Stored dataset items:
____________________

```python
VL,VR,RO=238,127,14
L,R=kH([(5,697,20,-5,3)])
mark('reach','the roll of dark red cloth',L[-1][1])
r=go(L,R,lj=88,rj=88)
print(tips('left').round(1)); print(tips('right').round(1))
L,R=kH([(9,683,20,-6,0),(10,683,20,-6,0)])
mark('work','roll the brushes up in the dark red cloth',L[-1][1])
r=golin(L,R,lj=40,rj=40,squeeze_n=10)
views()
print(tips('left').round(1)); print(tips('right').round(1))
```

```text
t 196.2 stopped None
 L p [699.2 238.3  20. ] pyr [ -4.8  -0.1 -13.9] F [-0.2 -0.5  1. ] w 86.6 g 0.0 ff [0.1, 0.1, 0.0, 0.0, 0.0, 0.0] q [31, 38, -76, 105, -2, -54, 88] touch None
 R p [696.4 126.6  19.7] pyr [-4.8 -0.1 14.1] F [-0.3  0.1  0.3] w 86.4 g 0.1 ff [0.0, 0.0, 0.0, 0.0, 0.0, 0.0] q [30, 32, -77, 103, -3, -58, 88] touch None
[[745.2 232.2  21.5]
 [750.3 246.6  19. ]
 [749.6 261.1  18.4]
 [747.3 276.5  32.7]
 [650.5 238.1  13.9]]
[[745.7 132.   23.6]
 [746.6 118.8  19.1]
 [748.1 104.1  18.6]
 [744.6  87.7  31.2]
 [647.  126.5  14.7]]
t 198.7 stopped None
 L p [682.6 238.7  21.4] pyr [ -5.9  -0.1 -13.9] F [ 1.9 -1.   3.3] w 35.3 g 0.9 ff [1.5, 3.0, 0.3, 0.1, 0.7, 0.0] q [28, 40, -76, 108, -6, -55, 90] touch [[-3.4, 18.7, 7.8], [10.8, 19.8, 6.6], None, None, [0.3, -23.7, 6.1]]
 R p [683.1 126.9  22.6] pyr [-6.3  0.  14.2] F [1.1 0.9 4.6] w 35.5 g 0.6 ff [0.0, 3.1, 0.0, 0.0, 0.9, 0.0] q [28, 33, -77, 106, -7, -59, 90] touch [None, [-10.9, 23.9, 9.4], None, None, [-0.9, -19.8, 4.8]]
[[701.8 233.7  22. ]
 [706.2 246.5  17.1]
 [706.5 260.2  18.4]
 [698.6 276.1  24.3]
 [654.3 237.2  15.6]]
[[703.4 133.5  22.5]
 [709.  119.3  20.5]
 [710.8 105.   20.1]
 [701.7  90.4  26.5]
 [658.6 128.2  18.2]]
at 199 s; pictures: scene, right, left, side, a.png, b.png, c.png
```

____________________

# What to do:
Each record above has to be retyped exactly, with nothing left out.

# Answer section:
```python
VL,VR,RO=238,127,14
L,R=kH([(5,697,20,-5,3)])
mark('reach','the roll of dark red cloth',L[-1][1])
r=go(L,R,lj=88,rj=88)
print(tips('left').round(1)); print(tips('right').round(1))
L,R=kH([(9,683,20,-6,0),(10,683,20,-6,0)])
mark('work','roll the brushes up in the dark red cloth',L[-1][1])
r=golin(L,R,lj=40,rj=40,squeeze_n=10)
views()
print(tips('left').round(1)); print(tips('right').round(1))
```

```text
t 196.2 stopped None
 L p [699.2 238.3  20. ] pyr [ -4.8  -0.1 -13.9] F [-0.2 -0.5  1. ] w 86.6 g 0.0 ff [0.1, 0.1, 0.0, 0.0, 0.0, 0.0] q [31, 38, -76, 105, -2, -54, 88] touch None
 R p [696.4 126.6  19.7] pyr [-4.8 -0.1 14.1] F [-0.3  0.1  0.3] w 86.4 g 0.1 ff [0.0, 0.0, 0.0, 0.0, 0.0, 0.0] q [30, 32, -77, 103, -3, -58, 88] touch None
[[745.2 232.2  21.5]
 [750.3 246.6  19. ]
 [749.6 261.1  18.4]
 [747.3 276.5  32.7]
 [650.5 238.1  13.9]]
[[745.7 132.   23.6]
 [746.6 118.8  19.1]
 [748.1 104.1  18.6]
 [744.6  87.7  31.2]
 [647.  126.5  14.7]]
t 198.7 stopped None
 L p [682.6 238.7  21.4] pyr [ -5.9  -0.1 -13.9] F [ 1.9 -1.   3.3] w 35.3 g 0.9 ff [1.5, 3.0, 0.3, 0.1, 0.7, 0.0] q [28, 40, -76, 108, -6, -55, 90] touch [[-3.4, 18.7, 7.8], [10.8, 19.8, 6.6], None, None, [0.3, -23.7, 6.1]]
 R p [683.1 126.9  22.6] pyr [-6.3  0.  14.2] F [1.1 0.9 4.6] w 35.5 g 0.6 ff [0.0, 3.1, 0.0, 0.0, 0.9, 0.0] q [28, 33, -77, 106, -7, -59, 90] touch [None, [-10.9, 23.9, 9.4], None, None, [-0.9, -19.8, 4.8]]
[[701.8 233.7  22. ]
 [706.2 246.5  17.1]
 [706.5 260.2  18.4]
 [698.6 276.1  24.3]
 [654.3 237.2  15.6]]
[[703.4 133.5  22.5]
 [709.  119.3  20.5]
 [710.8 105.   20.1]
 [701.7  90.4  26.5]
 [658.6 128.2  18.2]]
at 199 s; pictures: scene, right, left, side, a.png, b.png, c.png
```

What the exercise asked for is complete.